Пока Казимир вел разведку, а Лелик укреплял двор, я по своей привычке иметь хорошие отношения со слугами попытался наладить отношения со стариком. Возможно, раньше он был не таким нелюдимым, но потеря руки и, следовательно, ремесла определенно испортила ему характер. Сначала я просто попытался разговорить бывшего кузнеца, но он, односложно отвечая на все вопросы, отказывался идти на контакт. Так что я просто объявил ему, что, пока живу здесь, он состоит у меня на службе, за что получит соответствующее вознаграждение. Дочь его будет стирать мое белье и убирать в тереме, тоже, естественно, не за так. Кроме того, я гарантирую ему, что мои подчиненные не причинят ему и его семейству никаких обид, пока стоим здесь, а дальше как знает.

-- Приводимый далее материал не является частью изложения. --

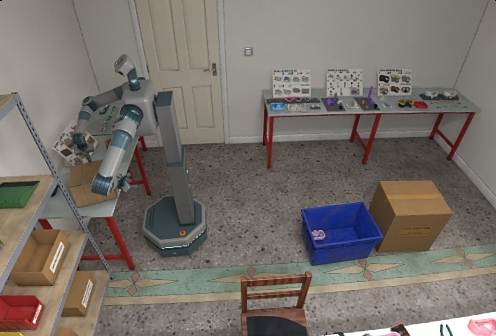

Дочь его также дичилась, что, принимая во внимание большое количество солдат кругом, было вполне понятным. Убиралась в хоромах она обычно, когда меня там не было, белье забирала и возвращала незаметно, так что казалось, будто оно стирается и сушится само собой. Единственные члены семьи нелюдимого старика, с кем мне удалось познакомиться, — это его внучки, две девочки девяти и шести лет от роду. Произошло это, едва мы только вселились. Пока мои драбанты под чутким руководством фон Гершова приводили жилье в мало-мальский порядок я, сидя на скамье, осуществлял общий контроль. В смысле — грелся на солнышке, наслаждаясь последними погожими деньками и блаженно щурясь при этом.
— Дяденька, дай хлебушка! — внес диссонанс в окружающую действительность тоненький детский голосок.

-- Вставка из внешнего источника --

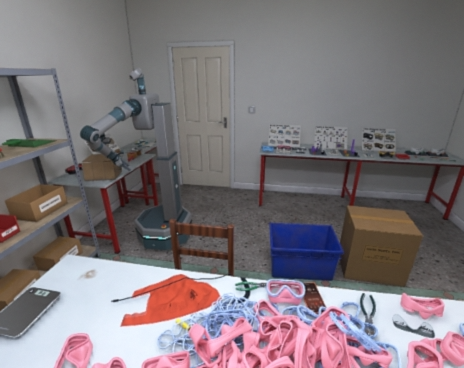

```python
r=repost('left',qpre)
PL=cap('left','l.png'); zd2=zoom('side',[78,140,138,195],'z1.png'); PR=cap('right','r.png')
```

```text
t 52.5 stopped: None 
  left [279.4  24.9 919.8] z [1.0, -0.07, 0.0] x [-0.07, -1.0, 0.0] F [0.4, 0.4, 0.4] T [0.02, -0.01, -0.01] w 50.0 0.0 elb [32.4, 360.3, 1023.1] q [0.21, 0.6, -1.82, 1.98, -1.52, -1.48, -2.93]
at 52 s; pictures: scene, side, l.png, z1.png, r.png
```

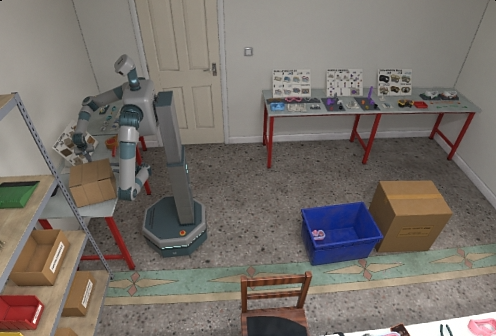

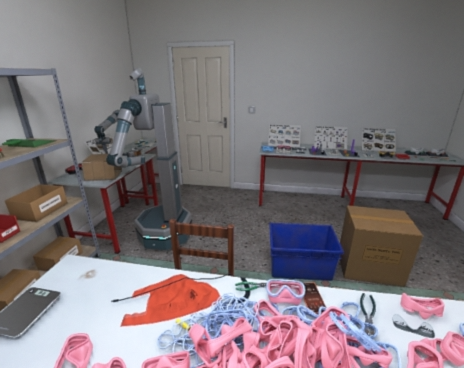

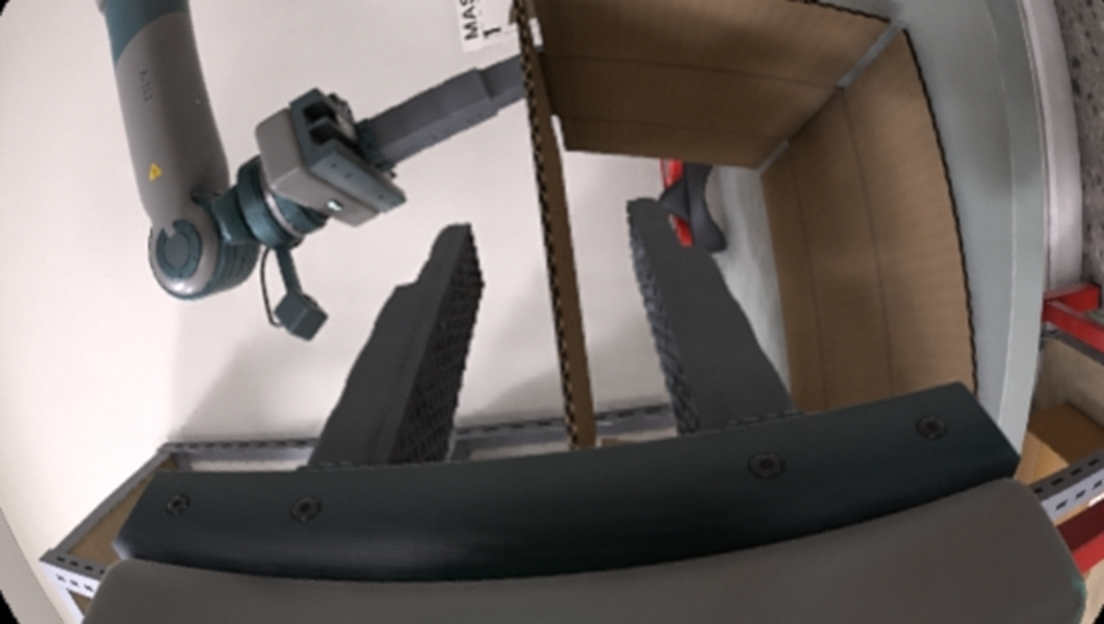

Мое королевское высочество величественно повернулось в сторону, откуда доносился помешавший ему наслаждаться жизнью звук. Голос принадлежал маленькой девочке, одетой в не слишком чистую рубашонку, и босой. Ко всему прочему ребенок отличался довольно измазанной физиономией и крайней худобой. Не знаю, откуда на меня свалился приступ чадолюбия, но я немедленно сграбастал девочку, заставил ее умыться и хотя бы сделать вид, что вымыла руки, после чего растолок в небольшой ступке сухарь, размочил в воде и накормил ее полученной тюрей. Впрочем, накормил — это громко сказано, поскольку ребенок последнее время явно не излишествовал.
— Машка, вот ты где! Ну-ка ступай домой, а то будет тебе ужо от матушки! — заявила девочка постарше, внезапно явившаяся перед нами.
— Это кто такой строгий? — спросил я, глядя на вторую девочку.
— Это моя сестра Глаша, — заявила мне сидевшая у меня на коленях Маша.
— Какое имя красивое: Глаша, — ответил я тут же, — а отчего такая красивая девочка с таким красивым именем такая строгая?
— Матушка не велит нам с чужими разговаривать! — заявила мне Глаша чуть менее строгим голосом, поправив при этом прядь волос, выбившуюся из-под платка.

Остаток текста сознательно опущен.